Fans of Irish rock legends Thin Lizzy have been paying tribute to the band at an event in Belfast.
Phil Lynott formed Thin Lizzy in Dublin in 1971
The mother of frontman Phil Lynott travelled to the city to attend a special concert and take part in a show on BBC Radio Ulster.
Philomena Lynott campaigns against drug abuse, which she believes is getting worse.
Phil, 34, died of heart failure in a Wiltshire clinic in January 1986 after years of battling drug addiction.
Thin Lizzy broke up in 1983. Fans around the world have raised money for a statue of Phil to be erected in Dublin's Grafton Street later this year.
His mother said: "Philip loved Belfast - he absolutely loved it - and as a matter of fact, so do I.

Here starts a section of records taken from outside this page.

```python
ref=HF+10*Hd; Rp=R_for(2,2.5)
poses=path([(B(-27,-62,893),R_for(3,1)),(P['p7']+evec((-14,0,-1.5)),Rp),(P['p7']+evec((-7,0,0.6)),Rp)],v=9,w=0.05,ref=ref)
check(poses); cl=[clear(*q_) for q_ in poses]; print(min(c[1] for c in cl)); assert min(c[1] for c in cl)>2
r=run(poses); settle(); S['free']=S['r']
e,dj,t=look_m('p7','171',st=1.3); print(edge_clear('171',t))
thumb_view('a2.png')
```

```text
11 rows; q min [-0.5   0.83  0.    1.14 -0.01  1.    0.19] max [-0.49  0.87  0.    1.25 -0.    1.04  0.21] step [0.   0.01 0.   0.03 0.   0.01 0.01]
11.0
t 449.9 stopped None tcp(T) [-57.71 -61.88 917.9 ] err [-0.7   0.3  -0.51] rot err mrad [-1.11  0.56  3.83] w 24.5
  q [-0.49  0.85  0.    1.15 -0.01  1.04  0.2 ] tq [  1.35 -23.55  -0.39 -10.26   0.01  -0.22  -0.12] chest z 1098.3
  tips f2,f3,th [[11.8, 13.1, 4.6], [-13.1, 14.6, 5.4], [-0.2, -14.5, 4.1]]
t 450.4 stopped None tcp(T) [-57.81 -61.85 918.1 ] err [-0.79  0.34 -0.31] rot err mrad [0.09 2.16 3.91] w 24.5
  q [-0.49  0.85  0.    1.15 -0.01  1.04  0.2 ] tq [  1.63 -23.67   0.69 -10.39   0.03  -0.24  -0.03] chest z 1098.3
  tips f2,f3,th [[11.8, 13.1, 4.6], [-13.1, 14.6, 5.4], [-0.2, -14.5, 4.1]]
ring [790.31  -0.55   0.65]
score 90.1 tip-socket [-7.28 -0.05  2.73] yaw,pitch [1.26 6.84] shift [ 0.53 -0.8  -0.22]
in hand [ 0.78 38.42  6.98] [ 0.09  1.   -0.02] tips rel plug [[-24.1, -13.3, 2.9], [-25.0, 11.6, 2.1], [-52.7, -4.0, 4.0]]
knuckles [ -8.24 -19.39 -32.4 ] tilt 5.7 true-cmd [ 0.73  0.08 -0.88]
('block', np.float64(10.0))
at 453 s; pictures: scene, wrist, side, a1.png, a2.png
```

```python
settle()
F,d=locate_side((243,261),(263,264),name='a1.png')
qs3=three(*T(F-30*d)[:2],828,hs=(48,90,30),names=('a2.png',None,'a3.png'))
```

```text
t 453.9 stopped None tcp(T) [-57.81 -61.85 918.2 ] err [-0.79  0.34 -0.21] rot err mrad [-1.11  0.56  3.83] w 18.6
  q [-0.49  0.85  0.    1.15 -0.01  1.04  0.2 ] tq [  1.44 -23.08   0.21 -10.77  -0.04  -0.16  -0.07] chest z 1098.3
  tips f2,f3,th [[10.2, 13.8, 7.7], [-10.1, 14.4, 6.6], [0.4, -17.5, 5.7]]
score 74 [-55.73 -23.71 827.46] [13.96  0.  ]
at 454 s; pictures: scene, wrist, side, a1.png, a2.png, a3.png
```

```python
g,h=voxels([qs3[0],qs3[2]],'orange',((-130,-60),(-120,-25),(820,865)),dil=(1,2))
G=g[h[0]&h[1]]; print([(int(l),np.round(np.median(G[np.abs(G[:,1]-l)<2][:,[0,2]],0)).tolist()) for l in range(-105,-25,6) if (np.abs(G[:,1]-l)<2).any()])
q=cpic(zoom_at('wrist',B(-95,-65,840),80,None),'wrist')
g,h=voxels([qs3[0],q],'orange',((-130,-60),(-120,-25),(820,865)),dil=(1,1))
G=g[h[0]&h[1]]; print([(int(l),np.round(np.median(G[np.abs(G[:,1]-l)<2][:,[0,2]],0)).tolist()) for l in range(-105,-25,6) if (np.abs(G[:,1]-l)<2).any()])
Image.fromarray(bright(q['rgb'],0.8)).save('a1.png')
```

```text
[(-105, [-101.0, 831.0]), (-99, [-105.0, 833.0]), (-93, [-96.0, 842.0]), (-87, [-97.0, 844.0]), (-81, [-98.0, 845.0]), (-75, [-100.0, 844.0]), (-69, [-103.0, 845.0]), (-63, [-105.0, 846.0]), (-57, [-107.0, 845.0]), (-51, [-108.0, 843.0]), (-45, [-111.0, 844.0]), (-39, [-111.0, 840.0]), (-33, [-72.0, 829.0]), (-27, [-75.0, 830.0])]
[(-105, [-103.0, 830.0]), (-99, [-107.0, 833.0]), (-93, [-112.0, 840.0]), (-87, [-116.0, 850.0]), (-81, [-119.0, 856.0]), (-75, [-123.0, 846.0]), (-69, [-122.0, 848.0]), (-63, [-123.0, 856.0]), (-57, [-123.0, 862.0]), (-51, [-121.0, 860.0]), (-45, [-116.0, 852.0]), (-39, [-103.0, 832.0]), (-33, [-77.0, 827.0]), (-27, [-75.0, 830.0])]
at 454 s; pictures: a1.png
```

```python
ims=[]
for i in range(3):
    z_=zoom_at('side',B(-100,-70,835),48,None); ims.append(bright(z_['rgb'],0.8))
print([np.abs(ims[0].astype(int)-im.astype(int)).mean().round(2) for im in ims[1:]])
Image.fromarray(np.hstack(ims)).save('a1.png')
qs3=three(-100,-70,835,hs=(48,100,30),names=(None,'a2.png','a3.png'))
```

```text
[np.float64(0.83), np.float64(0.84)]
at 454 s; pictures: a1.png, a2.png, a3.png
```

"I try to tell young people the dangers of drugs - because the drugs killed him.
"He told all his friends not to let me know, and I used to say to Philip: 'Please never take heavy drugs'.
"The drugs are a killer and they are out there. They are in our schools - they are trapping our kids.
"If I can stop one mother going through what I went through, then I can go to my grave happy."
Philomena was guest of honour at Friday night's event in Spring and Airbrake on Belfast's Ormeau Avenue.
The show was organised by Ivan Preston, co-owner of Belfast's Guitar Emporium.
"Thin Lizzy were a massive band in their time and continue to be so," he said.
"They had a very unique sound. They had a unique guitar sound with the twin guitars.
"But what I think made them so unique was the dulcet tones of Philip and that Dublin brogue coming through - you cannot mistake when you hear a Thin Lizzy song."
Last August, Thin Lizzy's Live and Dangerous LP was voted the best live rock album by readers of a music magazine.